Automation for LC/MS Sample Preparation: High Throughput In-Solution Digestion and Peptide Cleanup Enabled by the Agilent AssayMAP Bravo Platform

Significance of the Topic

The efficiency and reproducibility of protein and peptide sample preparation are critical for quantitative LC/MS proteomics. Traditional manual workflows are labor-intensive, poorly scalable, and prone to variability, limiting throughput and method transfer between laboratories. Automated platforms designed specifically for in-solution digestion and peptide cleanup can address these challenges, enabling high-throughput biomarker discovery and routine QC/QA applications in clinical and industrial research.

Objectives and Study Overview

This application note evaluates the Agilent AssayMAP Bravo platform for automating in-solution digestion and reversed-phase peptide cleanup. The goals were to demonstrate:

• Day-to-day and plate-to-plate reproducibility of multiplexed digestion of bovine serum albumin (BSA).
• Peptide recovery and cleanup performance using C18 and RP-S AssayMAP cartridges.
• Load capacity and analyte bias across a range of peptide hydrophobicities and digest load masses.

Methodology and Instrumentation

The automated workflow consisted of two user-customizable protocols on the AssayMAP Bravo:

1. In-Solution Digestion: Parallel processing of up to four 96-well plates, with denaturation (urea or guanidine), reduction, alkylation, and tryptic digestion at controlled temperatures.
2. Peptide Cleanup: High-throughput reversed-phase cleanup using disposable C18 or RP-S microchromatography cartridges for desalting and concentration.

Key instrumentation and consumables included:

• Agilent AssayMAP Bravo liquid handler with Peltier thermal station and disposable 96-channel cartridges.
• Agilent PlateLoc thermal sealer for incubation steps.
• Agilent 6550 iFunnel QTOF LC/MS coupled to a 1290 Infinity UHPLC with AdvanceBio PepMap columns.

Main Results and Discussion

Reproducibility of digestion and cleanup was assessed by monitoring 25 BSA peptides across 128 samples over two days.

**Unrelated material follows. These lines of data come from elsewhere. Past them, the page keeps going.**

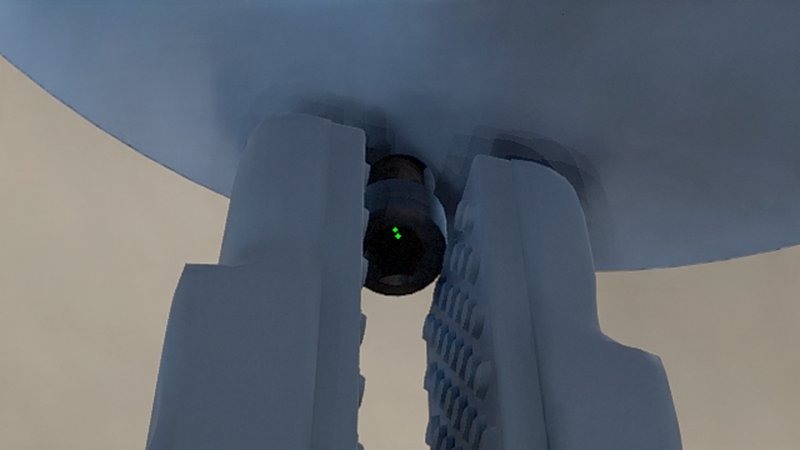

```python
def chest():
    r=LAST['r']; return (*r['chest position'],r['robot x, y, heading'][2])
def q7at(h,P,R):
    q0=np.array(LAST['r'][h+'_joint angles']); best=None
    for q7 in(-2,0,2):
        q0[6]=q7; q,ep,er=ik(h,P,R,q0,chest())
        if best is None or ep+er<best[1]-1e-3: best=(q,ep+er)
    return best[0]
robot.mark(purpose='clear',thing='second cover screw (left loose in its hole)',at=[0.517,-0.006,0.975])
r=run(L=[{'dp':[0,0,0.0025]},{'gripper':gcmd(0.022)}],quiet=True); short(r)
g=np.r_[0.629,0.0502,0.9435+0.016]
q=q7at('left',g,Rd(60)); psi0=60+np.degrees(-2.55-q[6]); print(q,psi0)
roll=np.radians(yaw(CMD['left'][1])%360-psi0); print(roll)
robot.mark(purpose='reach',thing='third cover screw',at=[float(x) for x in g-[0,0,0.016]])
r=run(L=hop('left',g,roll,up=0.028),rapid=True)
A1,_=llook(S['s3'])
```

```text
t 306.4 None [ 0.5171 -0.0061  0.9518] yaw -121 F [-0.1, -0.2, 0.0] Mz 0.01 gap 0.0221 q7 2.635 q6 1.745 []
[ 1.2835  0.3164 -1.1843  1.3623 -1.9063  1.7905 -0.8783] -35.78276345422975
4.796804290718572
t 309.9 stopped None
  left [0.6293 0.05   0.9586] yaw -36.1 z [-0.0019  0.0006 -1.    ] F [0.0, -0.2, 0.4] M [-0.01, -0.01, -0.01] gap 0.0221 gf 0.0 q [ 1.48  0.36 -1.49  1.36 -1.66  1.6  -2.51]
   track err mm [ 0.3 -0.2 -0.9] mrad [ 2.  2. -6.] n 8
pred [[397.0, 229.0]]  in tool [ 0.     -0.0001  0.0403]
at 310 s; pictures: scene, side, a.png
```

Using guanidine-based denaturation, average peptide peak area coefficients of variation (%CV) were below 2.6 % for both days. Urea-based denaturation yielded slightly higher %CVs (<3.7 %).
Peptide recovery versus online LC cleanup demonstrated>90 % recovery and <2.5 % CV for peptides of low-to-moderate hydrophobicity at loads from 3 to 75 µg. Highly hydrophobic peptides showed reduced recovery at low load masses but remained reproducible. Load capacity studies indicated stable performance for up to 100 µg BSA digest on both cartridge types, with hydrophilic peptides becoming displaced beyond that point.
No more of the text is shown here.